Reactions have their set equilibrium constants, which are determined by the free energy of the reactants involved, and this cannot be changed by catalysts, including enzymes. Let's look at your example of peptide bond formation between two amino acids A and B,

A + B + energy $\leftrightharpoons$ H$_2$O + AB

This reaction might proceed in both directions; the rates of forward and reverse reactions depend on the free energy of A,B and the dipeptide AB, as well as how much "energy" we are talking about in the left-hand side. Let's ignore the energy term to start with, and just consider

A + B $\leftrightharpoons$ H$_2$O + AB

As it turns out, this reaction is not favorable: the $ \Delta G$ is about 10 kJ / mol (it depends a bit on which amino acids we're talking about). So this reaction goes in the reverse direction; dipeptides actually spontaneously decompose in water. But the rate of this reaction is very slow, because the peptide bond is quite stable. We say that there is an "energy barrier" between the substrates and products. Catalysts, including enzymes, lower this barrier, which increases the rate of reaction in both directions. It is physically impossible for enzymes to change the equilibrium by catalysis alone. There are plenty of enzymes that catalyze the above reaction, causing peptides to break down rapidly (peptidases, for example trypsin).

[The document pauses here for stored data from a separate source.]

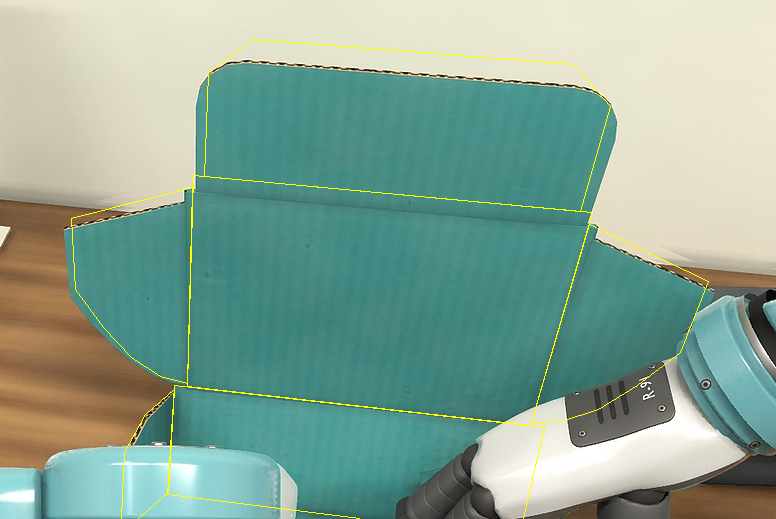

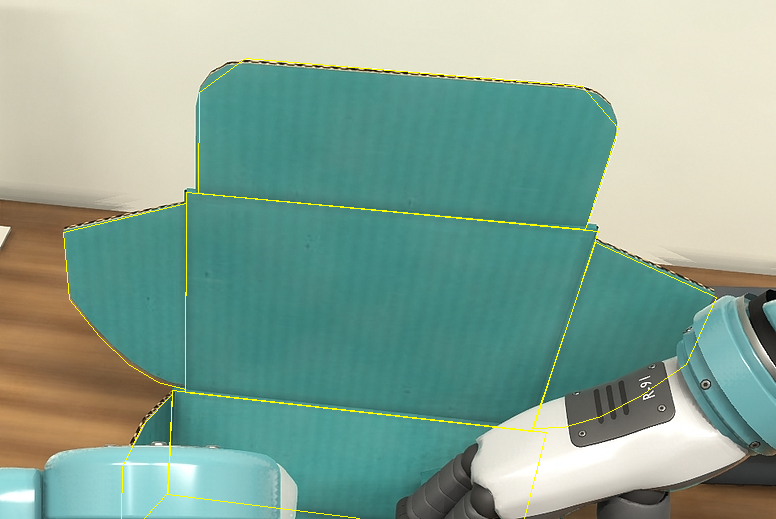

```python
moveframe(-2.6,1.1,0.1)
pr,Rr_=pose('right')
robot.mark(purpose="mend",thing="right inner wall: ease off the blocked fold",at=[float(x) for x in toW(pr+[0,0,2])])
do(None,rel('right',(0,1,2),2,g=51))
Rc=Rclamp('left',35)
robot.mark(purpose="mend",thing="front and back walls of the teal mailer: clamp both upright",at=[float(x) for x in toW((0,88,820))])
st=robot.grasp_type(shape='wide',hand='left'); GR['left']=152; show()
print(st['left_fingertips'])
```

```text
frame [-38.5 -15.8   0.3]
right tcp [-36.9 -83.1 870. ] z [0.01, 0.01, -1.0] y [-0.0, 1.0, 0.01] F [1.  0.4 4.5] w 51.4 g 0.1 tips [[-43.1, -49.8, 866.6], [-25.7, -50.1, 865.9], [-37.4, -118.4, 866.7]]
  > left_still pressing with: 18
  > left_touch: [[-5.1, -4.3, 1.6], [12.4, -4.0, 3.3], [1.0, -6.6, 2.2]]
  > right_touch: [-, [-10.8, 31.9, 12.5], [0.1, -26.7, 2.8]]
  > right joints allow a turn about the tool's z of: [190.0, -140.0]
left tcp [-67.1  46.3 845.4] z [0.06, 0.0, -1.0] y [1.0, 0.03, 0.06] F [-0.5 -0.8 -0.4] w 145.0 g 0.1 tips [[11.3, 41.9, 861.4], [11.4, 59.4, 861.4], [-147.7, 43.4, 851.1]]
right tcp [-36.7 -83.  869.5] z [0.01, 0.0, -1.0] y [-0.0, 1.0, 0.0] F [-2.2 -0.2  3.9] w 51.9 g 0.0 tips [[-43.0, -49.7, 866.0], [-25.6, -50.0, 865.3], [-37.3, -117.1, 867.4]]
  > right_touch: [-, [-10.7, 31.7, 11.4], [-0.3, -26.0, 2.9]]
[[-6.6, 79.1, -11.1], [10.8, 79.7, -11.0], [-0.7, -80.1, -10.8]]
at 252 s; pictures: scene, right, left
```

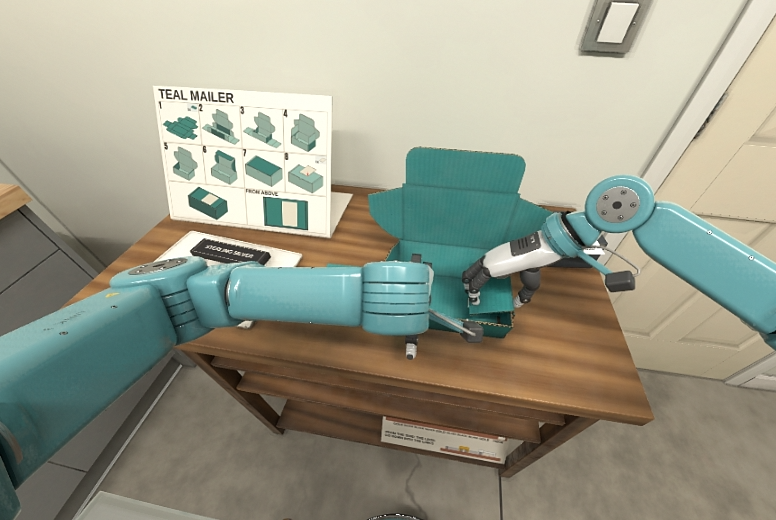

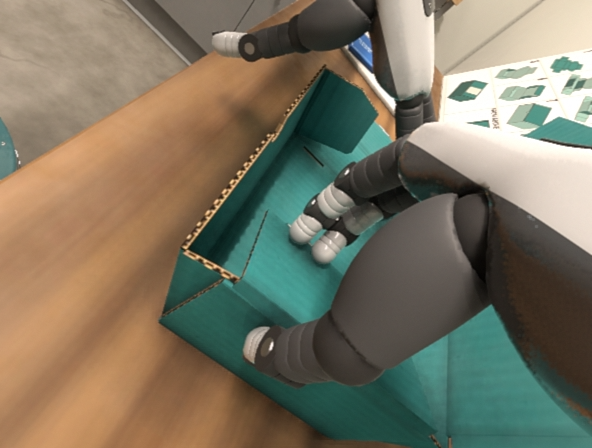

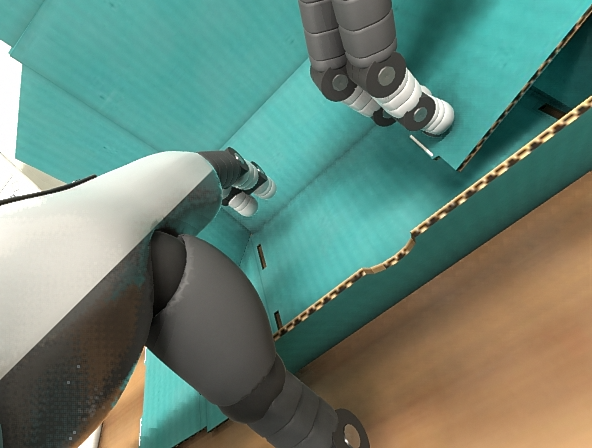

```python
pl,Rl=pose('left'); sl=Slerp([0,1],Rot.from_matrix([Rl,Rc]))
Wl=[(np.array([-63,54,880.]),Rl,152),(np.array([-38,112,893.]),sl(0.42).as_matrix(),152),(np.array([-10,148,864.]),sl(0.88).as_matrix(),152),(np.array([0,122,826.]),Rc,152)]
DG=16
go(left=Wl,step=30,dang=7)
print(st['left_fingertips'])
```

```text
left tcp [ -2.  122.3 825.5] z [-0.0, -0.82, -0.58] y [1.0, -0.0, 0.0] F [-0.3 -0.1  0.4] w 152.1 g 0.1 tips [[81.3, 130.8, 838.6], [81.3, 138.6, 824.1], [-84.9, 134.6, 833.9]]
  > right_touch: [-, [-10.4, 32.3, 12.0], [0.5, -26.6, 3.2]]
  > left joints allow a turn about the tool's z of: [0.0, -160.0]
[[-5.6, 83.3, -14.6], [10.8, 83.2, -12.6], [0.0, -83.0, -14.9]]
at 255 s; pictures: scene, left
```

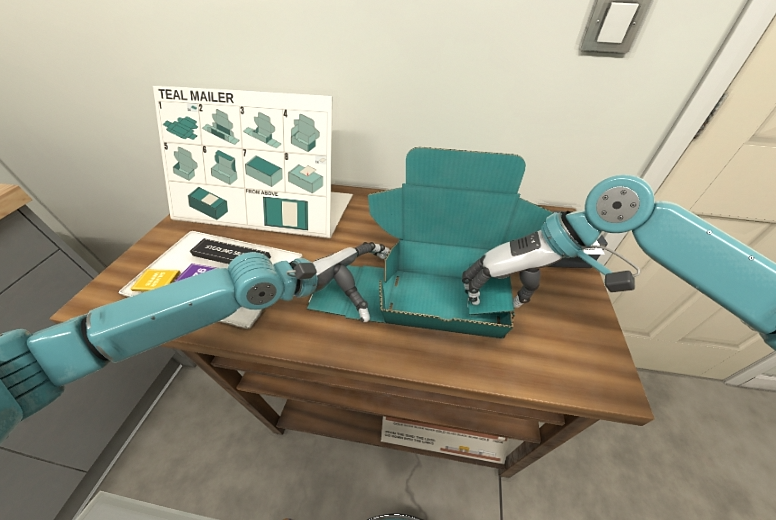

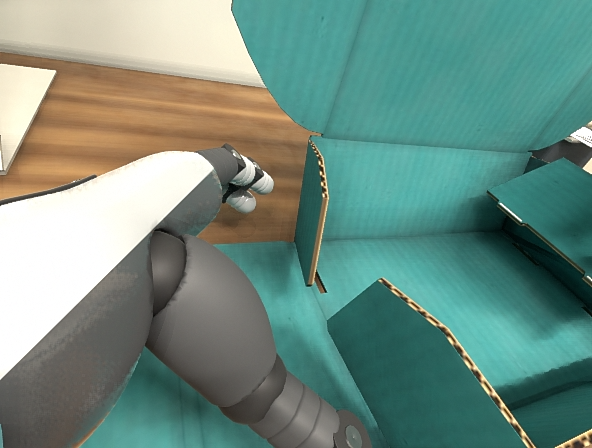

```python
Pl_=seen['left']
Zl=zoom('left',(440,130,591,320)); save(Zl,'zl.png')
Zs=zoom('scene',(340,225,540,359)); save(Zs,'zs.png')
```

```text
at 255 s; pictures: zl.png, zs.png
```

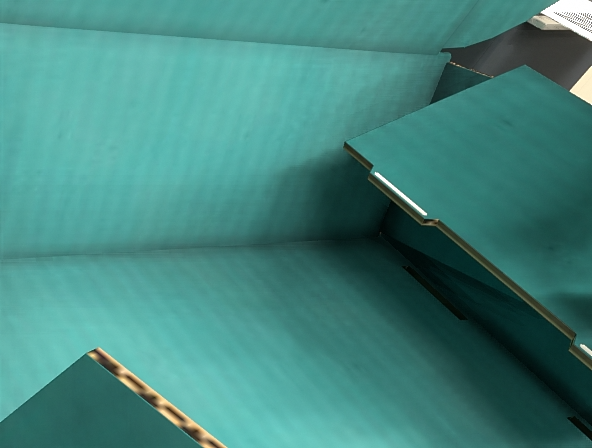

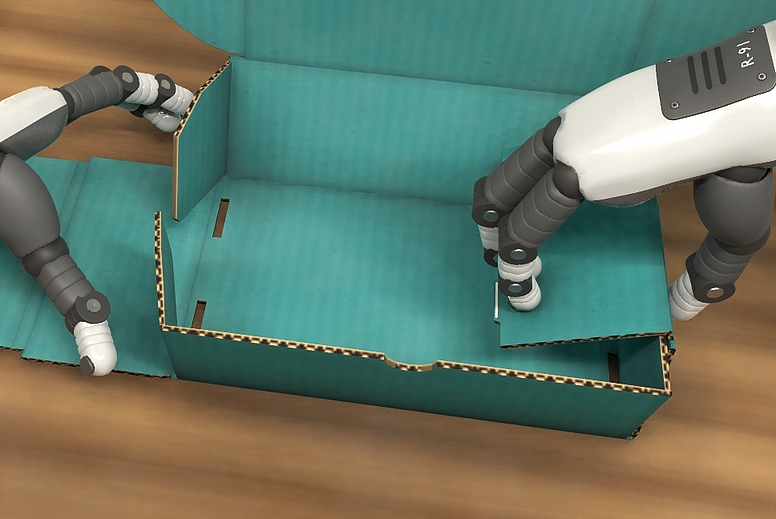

But enzymes don't just provide catalysis: an important role of enzymes is to couple two (or more) reactions together, so that a favorable one can drive an unfavorable one. This is how we obtain the "energy" term in the first reaction. The most common mechanism is to couple the unfavorable reaction to ATP hydrolysis,

ATP + H$_2$O $\leftrightharpoons$ ADP + P$_i$

which itself is highly favorable ($\Delta G$ around 40-50 kJ / mol). The coupled reaction is then

A + B + ATP + $\leftrightharpoons$ AB + ADP + P$_i$

which is now both favorable (due to ATP) and fast (due to catalysis). This is pretty much what ribosomes do (well, the actual mechanism is much more complex, but the principle is the same).

So, catalysts cannot change the equilibrium of a given reaction, but enzymes can couple reactions together to come up with something that is favorable. This is a central theme in biochemistry, allowing cells to drive reactions in the desired direction; but there is always a "price" to pay, often in the currency of ATP.